VLCC Market: Summer Slump Persists

VLCC freight rates have continued their downward slide over the past week and are yet to find a stable floor. The market is currently in a “summer slump,” with owners seemingly focused on simply navigating through this period. Rates have fallen to a level where shorter voyages are becoming more attractive. Owners are showing reluctance to commit to longer voyages and might soon demand small premiums for such commitments. However, the current lack of sufficient cargo volume prevents any upward pressure on rates.

Suezmax Market: Turning Tides in the West

The Suezmax market in the West is showing signs of a turnaround.

  • Tonnage Clearout: Since Monday, there has been a significant reduction in available tonnage, with “Free on Call” (FOC) availabilities decreasing and minimal supplementary vessels appearing over the weekend.
  • Increased Charterer Activity: Charterers, particularly those outside the CPC (Caspian Pipeline Consortium) region, have already begun actively seeking vessels. This increased demand, coupled with dwindling supply, suggests that further downside in rates is unlikely for West Africa too.
  • US Gulf Influence: The sensitivity in the Western Suezmax market is compounded by a strong US Gulf (USG) market, which continues to draw vessels from the UK/Continent/Mediterranean (UKCM) region due to limited local availability and persistent delays on the US Atlantic Coast (USAC).

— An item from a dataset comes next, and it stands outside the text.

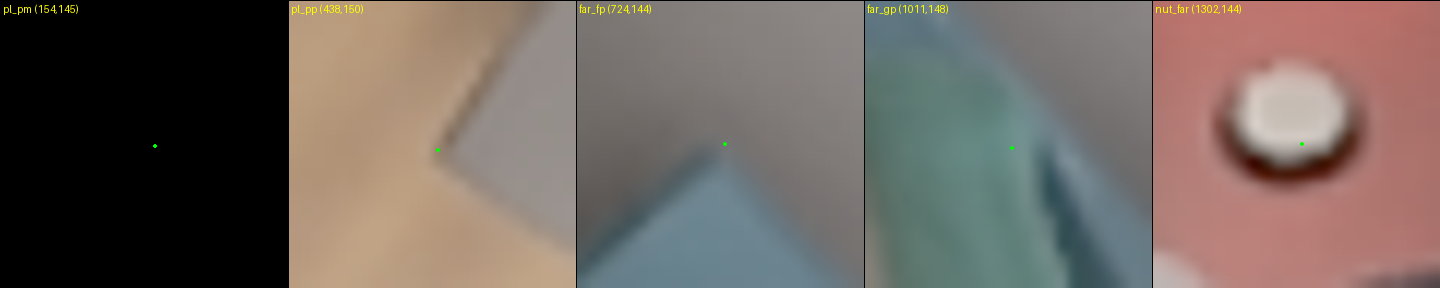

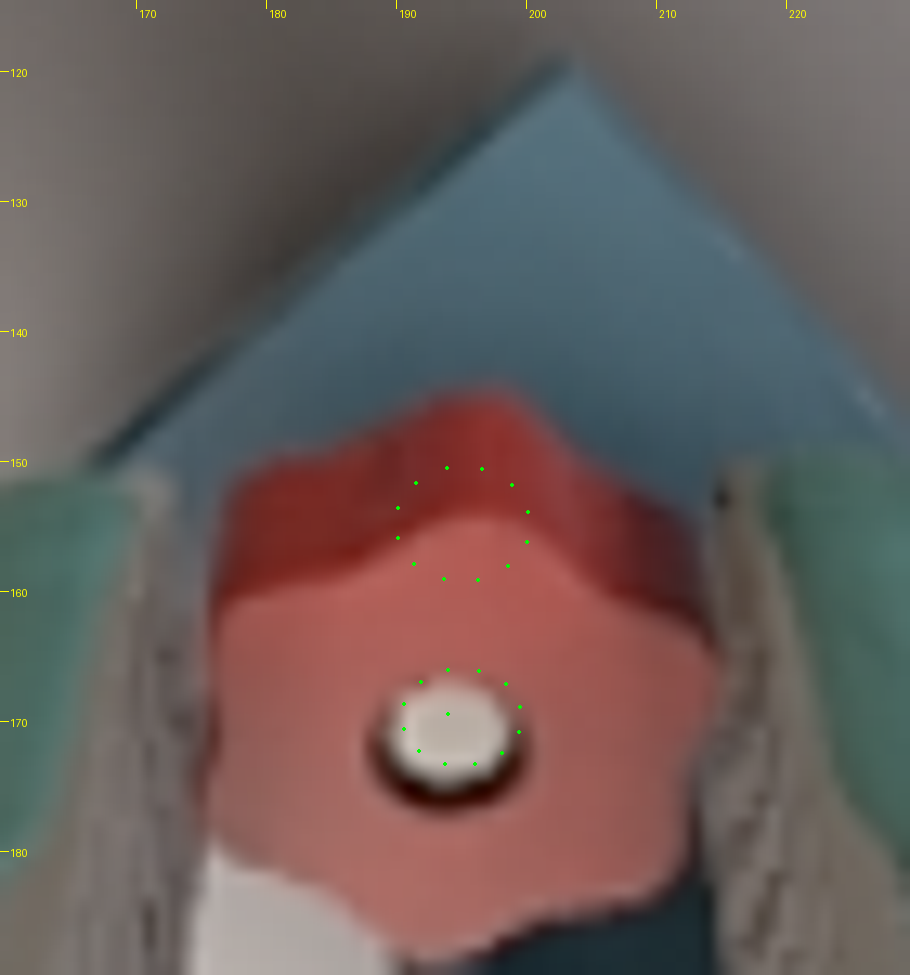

In the East, despite a decent level of inquiry and some erosion of the tonnage list, positive momentum for Suezmax rates is being capped as long as VLCC rates remain low (mid-WS 40s).

Aframax Market: Firming Up

Both the North Sea and Mediterranean Aframax markets are showing signs of strengthening.

  • North Sea: Activity has been steady, with dates pushing towards the end of the first decade of the month. The firmer conditions in surrounding markets are expected to pull tonnage out of the North Sea in search of alternative business. This outflow of vessels will likely lead to tighter availability and upward pressure on North Sea Aframax rates.
  • Mediterranean: The Mediterranean market has seen continued activity, though rates have been sideways in the early part of the week. While the front end of the tonnage list has shrunk, the fixing window for most ports is still late in the first decade or early in the second. The significant jump of 25 Worldscale points in the USG market since Monday is expected to draw ballast (empty vessels) from the West Mediterranean. This movement will further reduce tonnage availability in the Mediterranean, putting upward pressure on rates, similar to the anticipated firming in the North Sea.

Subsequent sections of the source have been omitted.